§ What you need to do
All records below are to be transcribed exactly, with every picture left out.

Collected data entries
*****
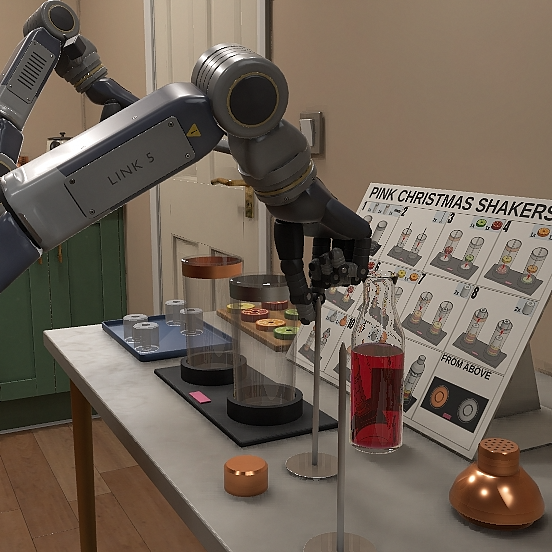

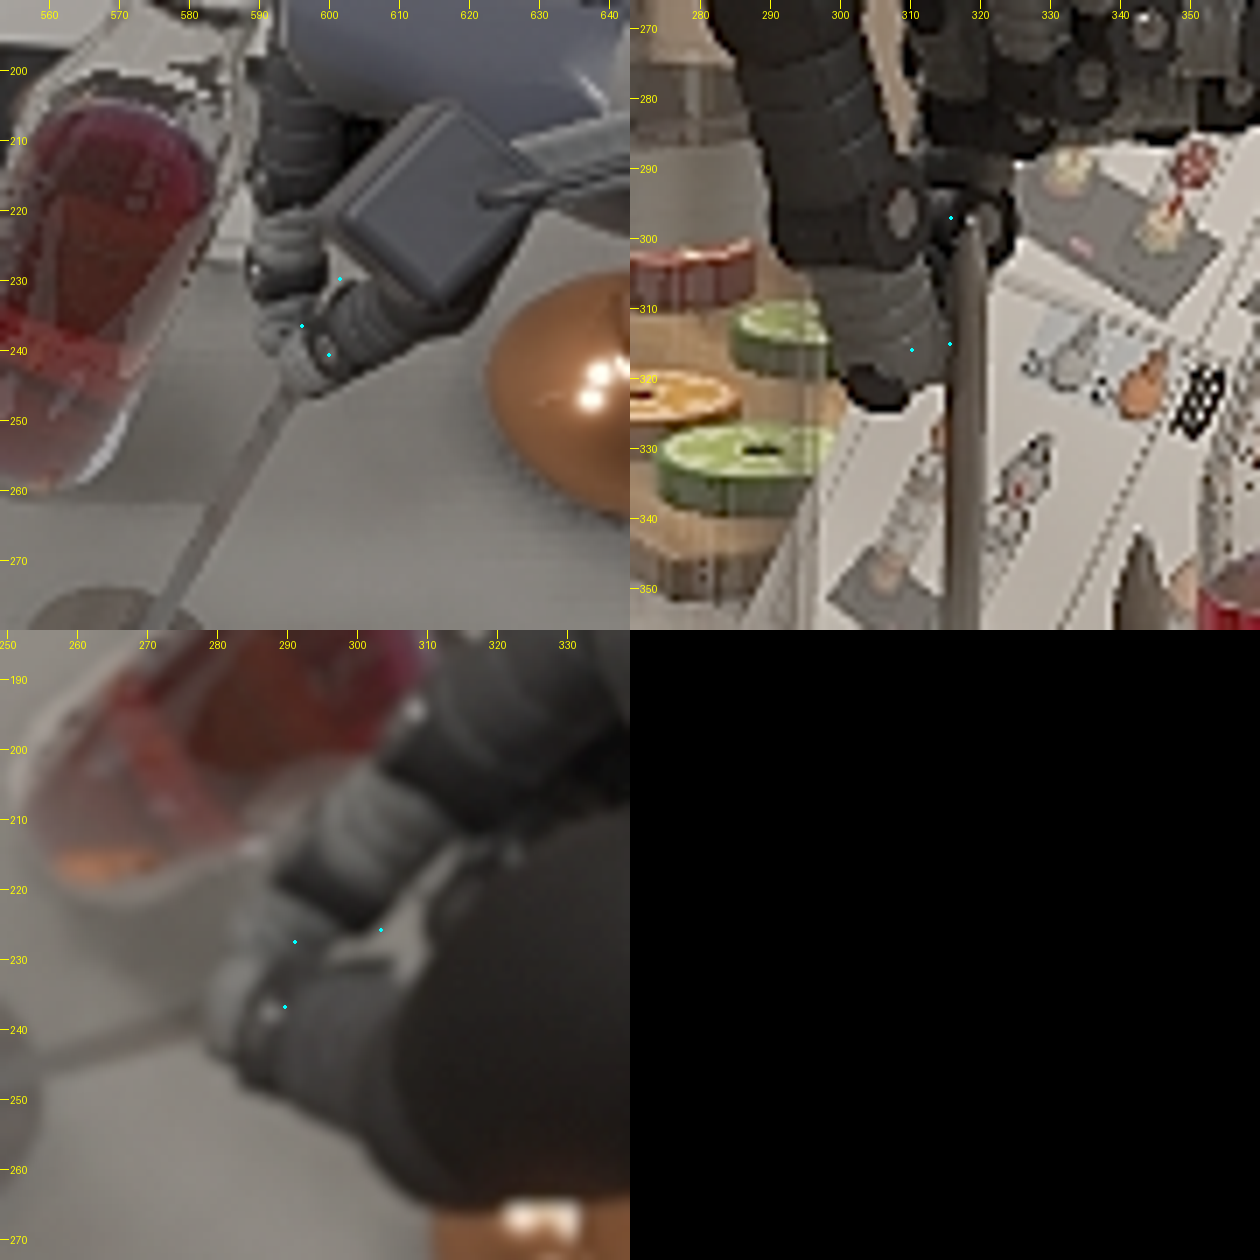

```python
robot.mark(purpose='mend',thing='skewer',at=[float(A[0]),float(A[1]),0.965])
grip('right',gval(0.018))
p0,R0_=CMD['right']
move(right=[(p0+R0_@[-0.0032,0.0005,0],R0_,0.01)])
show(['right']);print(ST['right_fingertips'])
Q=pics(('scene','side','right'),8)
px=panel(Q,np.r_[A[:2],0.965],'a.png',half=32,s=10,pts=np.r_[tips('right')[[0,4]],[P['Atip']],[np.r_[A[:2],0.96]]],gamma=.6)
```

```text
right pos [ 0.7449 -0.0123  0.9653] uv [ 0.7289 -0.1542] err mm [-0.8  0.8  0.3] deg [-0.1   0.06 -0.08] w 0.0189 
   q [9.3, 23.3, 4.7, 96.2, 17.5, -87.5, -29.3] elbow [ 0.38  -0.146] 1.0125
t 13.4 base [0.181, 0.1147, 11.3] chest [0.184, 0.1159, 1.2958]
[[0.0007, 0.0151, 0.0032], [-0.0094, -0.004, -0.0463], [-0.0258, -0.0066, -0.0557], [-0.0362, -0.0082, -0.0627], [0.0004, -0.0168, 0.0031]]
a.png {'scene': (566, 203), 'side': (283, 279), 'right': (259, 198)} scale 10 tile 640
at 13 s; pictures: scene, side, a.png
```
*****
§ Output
```python
robot.mark(purpose='mend',thing='skewer',at=[float(A[0]),float(A[1]),0.965])
grip('right',gval(0.018))
p0,R0_=CMD['right']
move(right=[(p0+R0_@[-0.0032,0.0005,0],R0_,0.01)])
show(['right']);print(ST['right_fingertips'])
Q=pics(('scene','side','right'),8)
px=panel(Q,np.r_[A[:2],0.965],'a.png',half=32,s=10,pts=np.r_[tips('right')[[0,4]],[P['Atip']],[np.r_[A[:2],0.96]]],gamma=.6)
```

```text
right pos [ 0.7449 -0.0123  0.9653] uv [ 0.7289 -0.1542] err mm [-0.8  0.8  0.3] deg [-0.1   0.06 -0.08] w 0.0189 
   q [9.3, 23.3, 4.7, 96.2, 17.5, -87.5, -29.3] elbow [ 0.38  -0.146] 1.0125
t 13.4 base [0.181, 0.1147, 11.3] chest [0.184, 0.1159, 1.2958]
[[0.0007, 0.0151, 0.0032], [-0.0094, -0.004, -0.0463], [-0.0258, -0.0066, -0.0557], [-0.0362, -0.0082, -0.0627], [0.0004, -0.0168, 0.0031]]
a.png {'scene': (566, 203), 'side': (283, 279), 'right': (259, 198)} scale 10 tile 640
at 13 s; pictures: scene, side, a.png
```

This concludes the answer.